The Americans and the reactionary forces in the world are combining together to attack our Republic, but we do not feel isolated, afraid or worried about that. Everyone in Korea is very united. Our Party emphasises the single-hearted unity between the Party, the popular masses and the leader. Now we also emphasise the role of the Army since it is a very organised and disciplined force with which we can protect our society. The single-minded unity of all these four is stronger than our opponents’ weapons. Relying on this unity, we will fight and win against imperialism. In fact this unity of purpose and self-reliance also enables us to strengthen our defences and produce nuclear weapons.
In conclusion comrades I am pleased that we have here tonight comrades who have visited my country recently and will be able to explain in their own words, with their own analysis, what they have seen with their own eyes in Korea and so help all of you to understand more about what we are fighting to defend.
Other contributions
Dermot Hudson (Juche Study Group) pointed out that by declaring that it will carry out a nuclear test the DPRK had delivered a telling blow to US imperialism. All must realise that you can only defend your country by use of force as the history of the Korean War, the Vietnamese War and many other struggles have demonstrated.

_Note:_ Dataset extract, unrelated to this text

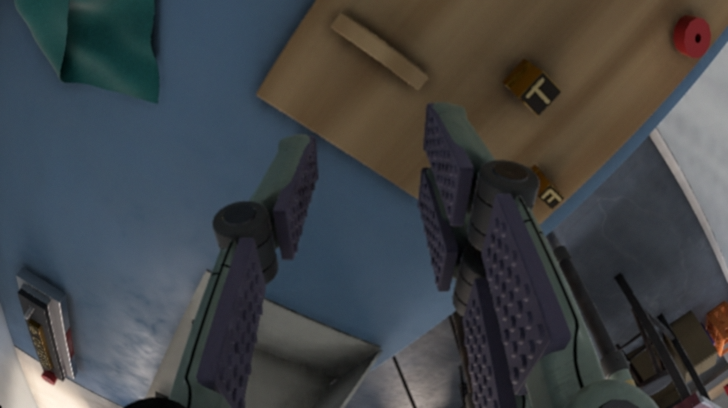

Ella Rule (CPGB-ML) urged that we should learn from the Korean experience to create anti-imperialist unity between different organisations.

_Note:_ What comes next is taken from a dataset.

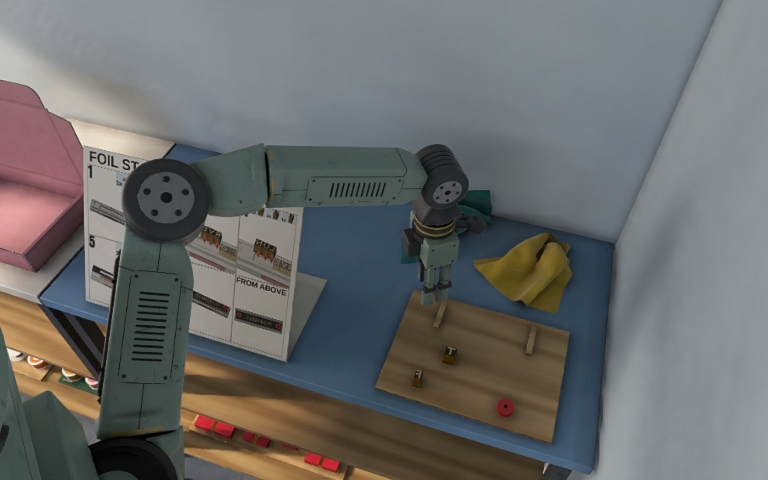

Godfrey Cremer reported on the recent inspiring visit made by a CPGB-ML delegation to DPRK, of which he was a member.
Resolution
This meeting expressed its full support for the DPRK’s decision and its sovereign right to engage in nuclear testing.
We resolutely condemn the outrageous behaviour of US imperialism that has forced the DPRK to divert its precious resources into building up its defence capability recognising that the DPRK is a peace-loving country with no other desire than to use these resources further to improve the lives of its citizens and not for military purposes.
Regrettably, US imperialism and its allies ever since the DPRK came into existence have wanted to destroy the DPRK and its socialist system and to replace its regime with a puppet regime compliant to the wishes and demands of imperialism. In recent years efforts by US imperialism forcibly to stamp out the DPRK have redoubled in intensity, with the US aggressive policy of economic sanctions, military threats, diplomatic bullying and build up of nuclear warheads in the south and the seas around the Korean peninsula.
Furthermore, the wars of aggression waged by US imperialism and its allies, especially against Iraq and Afghanistan, have proved beyond a doubt that to have only weak defences against an imperialist enemy is to invite war.
We recognise therefore that in the hands of a socialist country, or any country seeking to assert its independence of imperialism, nuclear weapons are an instrument not of war but of peace.
We call upon the imperialist powers, and in particular US imperialism, to destroy all their nuclear arsenal and commit to a total nuclear ban in order to start the process of global denuclearisation.